Subscribe

Deloitte wants retailers to smarten up

Sibahle Malinga
By Sibahle Malinga, ITWeb senior news journalist.
Johannesburg, 23 Aug 2018
Deloitte has established an interactive Connected Retail experience at its Deloitte Greenhouse innovation space in Cape Town.
Deloitte has established an interactive Connected Retail experience at its Deloitte Greenhouse innovation space in Cape Town.

Deloitte has unveiled new technologies for the local retail shopping space.

The offerings were introduced yesterday at the Deloitte Greenhouse innovation space in Cape Town, as part of its new interactive Connected Retail experience.

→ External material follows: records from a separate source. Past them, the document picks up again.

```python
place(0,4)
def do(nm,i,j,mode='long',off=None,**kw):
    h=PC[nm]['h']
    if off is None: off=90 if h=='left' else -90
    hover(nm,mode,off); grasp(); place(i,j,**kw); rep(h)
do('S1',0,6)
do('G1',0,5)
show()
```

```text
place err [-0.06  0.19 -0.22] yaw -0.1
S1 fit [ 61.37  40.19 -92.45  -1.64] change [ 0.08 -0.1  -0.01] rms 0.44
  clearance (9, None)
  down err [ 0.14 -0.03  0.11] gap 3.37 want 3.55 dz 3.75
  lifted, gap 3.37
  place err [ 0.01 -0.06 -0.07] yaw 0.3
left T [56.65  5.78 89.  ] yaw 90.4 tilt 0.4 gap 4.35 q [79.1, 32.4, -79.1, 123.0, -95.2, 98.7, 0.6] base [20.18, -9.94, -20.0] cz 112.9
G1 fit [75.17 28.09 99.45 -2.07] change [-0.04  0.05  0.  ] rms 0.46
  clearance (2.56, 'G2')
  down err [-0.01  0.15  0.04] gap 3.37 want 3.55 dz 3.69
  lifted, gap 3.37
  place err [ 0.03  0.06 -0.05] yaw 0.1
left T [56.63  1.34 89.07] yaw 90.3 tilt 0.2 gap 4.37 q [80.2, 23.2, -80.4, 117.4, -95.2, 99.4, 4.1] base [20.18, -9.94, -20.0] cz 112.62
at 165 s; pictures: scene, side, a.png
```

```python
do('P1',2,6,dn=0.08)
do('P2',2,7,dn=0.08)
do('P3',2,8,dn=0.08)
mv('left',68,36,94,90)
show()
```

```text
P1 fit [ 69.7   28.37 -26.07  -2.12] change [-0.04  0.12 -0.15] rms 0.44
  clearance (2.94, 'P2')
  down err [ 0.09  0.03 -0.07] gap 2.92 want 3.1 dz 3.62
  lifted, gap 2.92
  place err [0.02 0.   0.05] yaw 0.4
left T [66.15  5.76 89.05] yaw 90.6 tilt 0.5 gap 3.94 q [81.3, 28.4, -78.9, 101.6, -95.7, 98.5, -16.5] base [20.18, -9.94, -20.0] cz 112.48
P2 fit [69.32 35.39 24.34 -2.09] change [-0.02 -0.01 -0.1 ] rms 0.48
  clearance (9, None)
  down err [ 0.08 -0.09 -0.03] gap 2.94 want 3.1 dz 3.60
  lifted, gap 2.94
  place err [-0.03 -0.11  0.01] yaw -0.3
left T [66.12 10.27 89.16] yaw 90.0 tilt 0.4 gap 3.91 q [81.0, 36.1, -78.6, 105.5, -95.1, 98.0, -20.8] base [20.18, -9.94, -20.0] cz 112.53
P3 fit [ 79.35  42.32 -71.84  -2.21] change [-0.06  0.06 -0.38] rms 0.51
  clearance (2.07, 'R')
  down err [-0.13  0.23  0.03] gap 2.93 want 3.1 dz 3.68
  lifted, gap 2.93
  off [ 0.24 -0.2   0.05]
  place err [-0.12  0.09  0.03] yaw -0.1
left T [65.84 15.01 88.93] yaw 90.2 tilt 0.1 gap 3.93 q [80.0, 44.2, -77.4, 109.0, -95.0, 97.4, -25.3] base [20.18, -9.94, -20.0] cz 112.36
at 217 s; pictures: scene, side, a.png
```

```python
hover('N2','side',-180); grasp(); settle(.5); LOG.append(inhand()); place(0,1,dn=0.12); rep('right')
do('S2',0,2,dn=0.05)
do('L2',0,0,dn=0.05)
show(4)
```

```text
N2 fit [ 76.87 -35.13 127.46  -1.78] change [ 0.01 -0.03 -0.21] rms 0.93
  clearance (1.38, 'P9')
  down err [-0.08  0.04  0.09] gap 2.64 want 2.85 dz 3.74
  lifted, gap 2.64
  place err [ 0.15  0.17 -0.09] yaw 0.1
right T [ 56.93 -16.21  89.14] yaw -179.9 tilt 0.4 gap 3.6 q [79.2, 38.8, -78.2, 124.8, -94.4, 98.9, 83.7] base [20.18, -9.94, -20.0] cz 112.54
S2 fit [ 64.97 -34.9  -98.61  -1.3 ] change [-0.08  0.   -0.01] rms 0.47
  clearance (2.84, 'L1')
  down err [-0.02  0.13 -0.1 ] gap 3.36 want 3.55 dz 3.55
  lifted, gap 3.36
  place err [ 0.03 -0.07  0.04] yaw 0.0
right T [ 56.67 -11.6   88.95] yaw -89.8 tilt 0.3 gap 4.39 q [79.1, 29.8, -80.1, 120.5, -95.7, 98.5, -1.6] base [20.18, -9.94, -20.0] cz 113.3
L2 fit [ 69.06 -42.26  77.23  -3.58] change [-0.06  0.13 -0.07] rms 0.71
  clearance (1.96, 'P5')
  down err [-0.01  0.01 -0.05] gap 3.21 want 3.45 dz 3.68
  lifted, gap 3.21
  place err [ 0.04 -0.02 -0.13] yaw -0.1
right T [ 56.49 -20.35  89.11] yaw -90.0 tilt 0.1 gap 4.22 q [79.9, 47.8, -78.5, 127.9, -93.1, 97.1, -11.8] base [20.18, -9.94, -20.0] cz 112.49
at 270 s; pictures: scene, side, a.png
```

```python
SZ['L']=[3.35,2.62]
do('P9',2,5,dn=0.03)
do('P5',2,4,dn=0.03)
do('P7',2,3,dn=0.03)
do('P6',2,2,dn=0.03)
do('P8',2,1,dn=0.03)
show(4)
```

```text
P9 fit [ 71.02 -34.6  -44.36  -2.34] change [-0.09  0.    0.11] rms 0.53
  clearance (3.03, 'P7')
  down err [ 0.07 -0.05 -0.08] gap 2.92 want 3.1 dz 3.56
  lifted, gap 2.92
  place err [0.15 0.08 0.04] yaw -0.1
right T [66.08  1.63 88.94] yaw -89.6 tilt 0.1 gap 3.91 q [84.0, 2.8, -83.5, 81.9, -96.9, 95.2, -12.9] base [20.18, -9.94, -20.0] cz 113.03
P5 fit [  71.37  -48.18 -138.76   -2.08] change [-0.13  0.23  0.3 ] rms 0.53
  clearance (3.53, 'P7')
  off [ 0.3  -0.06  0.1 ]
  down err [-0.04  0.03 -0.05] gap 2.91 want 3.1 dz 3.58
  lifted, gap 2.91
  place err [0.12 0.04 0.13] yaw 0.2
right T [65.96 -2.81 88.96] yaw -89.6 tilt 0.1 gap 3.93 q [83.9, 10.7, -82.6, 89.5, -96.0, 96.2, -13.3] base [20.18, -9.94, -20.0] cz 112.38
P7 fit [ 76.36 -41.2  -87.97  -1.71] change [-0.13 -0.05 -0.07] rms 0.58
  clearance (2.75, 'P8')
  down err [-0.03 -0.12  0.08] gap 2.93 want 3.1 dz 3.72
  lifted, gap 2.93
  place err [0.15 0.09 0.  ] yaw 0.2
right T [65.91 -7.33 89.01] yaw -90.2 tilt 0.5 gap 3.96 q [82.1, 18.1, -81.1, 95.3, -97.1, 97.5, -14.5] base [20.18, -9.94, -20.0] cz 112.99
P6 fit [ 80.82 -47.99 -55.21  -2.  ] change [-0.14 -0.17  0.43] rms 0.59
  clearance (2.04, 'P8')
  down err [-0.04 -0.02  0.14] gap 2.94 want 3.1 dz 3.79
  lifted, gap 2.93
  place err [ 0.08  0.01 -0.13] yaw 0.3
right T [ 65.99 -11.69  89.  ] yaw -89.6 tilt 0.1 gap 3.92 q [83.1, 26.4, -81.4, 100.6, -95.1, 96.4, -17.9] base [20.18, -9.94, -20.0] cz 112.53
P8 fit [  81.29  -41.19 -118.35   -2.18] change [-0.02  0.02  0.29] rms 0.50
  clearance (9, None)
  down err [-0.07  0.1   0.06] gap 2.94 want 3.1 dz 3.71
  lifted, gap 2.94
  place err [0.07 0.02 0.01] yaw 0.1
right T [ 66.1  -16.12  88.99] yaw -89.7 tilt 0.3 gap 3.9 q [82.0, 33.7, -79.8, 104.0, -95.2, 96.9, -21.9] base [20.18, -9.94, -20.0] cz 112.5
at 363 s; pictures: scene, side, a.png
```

This, according to the consulting firm, is part of its new focus to provide retail sector clients with the latest technologies aimed at giving them an added advantage over competitors and to capitalise on the opportunities offered by the connected retail wave.

The new technologies include connected supply chain software (analytics and live visualisation of the supply chain); connected customer and store applications (smart sensors, chatbots, smart mirror, facial recognition CCTV systems); and connected employee applications (augmented learning tools, gamified performance management apps).

They are aimed at helping retailers accelerate in four key areas: revenue growth, cost reduction, customer and employee experience, and risk management.

"Deloitte's Connected Retail offering provides emerging market retailers with the opportunity to experience real-world digital solutions and gain practical, tangible insights into every aspect of the connected retail ecosystem," explains Neville Hounsom, director at Deloitte.

"We've observed that the retailer sector both locally and globally is impacted by three major trends: firstly, Industry 4.0, which brings with it latest technologies which are changing the future of work. Secondly, we are seeing a major convergence of industries, where telcos are now building banks, and retailers are going into banking. Thirdly, there is a significant change in customer expectations around their walk-in and online shopping experience."

Deloitte says it recently strengthened its South African retail team with the addition of employees with expertise in the international and domestic retail sectors, in a move to better prepare its retail partners for the wave of innovation sweeping the local and global retail sector.

The company says it has also partnered with South African and global ecosystems and alliances in efforts to engage and collaborate with the broader retail ecosystem.

Mike Vincent, consumer industry leader at Deloitte, explains: "The new solutions are relevant to each of the retail touch points: consumer, store, workforce, supplier and supply chain management. The new wave of retail innovation will manifest itself in shorter queues at checkouts, improved shopping experience, much better selection of goods and traceability thereof, personalised and relevant special offers and the ability to have out-of-stock items delivered to customers' doors.

"Retailers globally are being disrupted by digital, yet less than one-quarter of retailers are actively doing anything about it."

The range of solutions include smart mirrors that allow consumers to try on clothes without undressing, smart shelves for dynamic pricing and facial recognition CCTV systems to track the customer's journey and sentiments.

Customer experience

According to research firm IDC's Worldwide Semi-annual Cognitive Artificial Intelligence Systems Spending Guide, the retail sector will overtake banking this year to become the industry leader in cognitive and artificial intelligence (AI) spending.

The report says retail firms will invest $3.4 billion this year on a range of AI use cases, including automated customer service agents, expert shopping advisors and product recommendations, and merchandising for omni-channel operations.

Rudi Visser, head of innovation and acceleration at RCS, speaking at the RCS Retail Summit 2018 in June, said local retailers need to adopt not only a mobile-first approach, but also a mobile-only approach in their retail tech initiatives. Mobility is not only part of the retail tech journey, but is also the journey for both online and offline retail activity, he noted.

Research firm Forrester says to survive in today's competitive market, global retailers are expected to launch impressive initiatives in four key components of commerce tech this year: personalisation, omni-channel, analytics and digital store capabilities.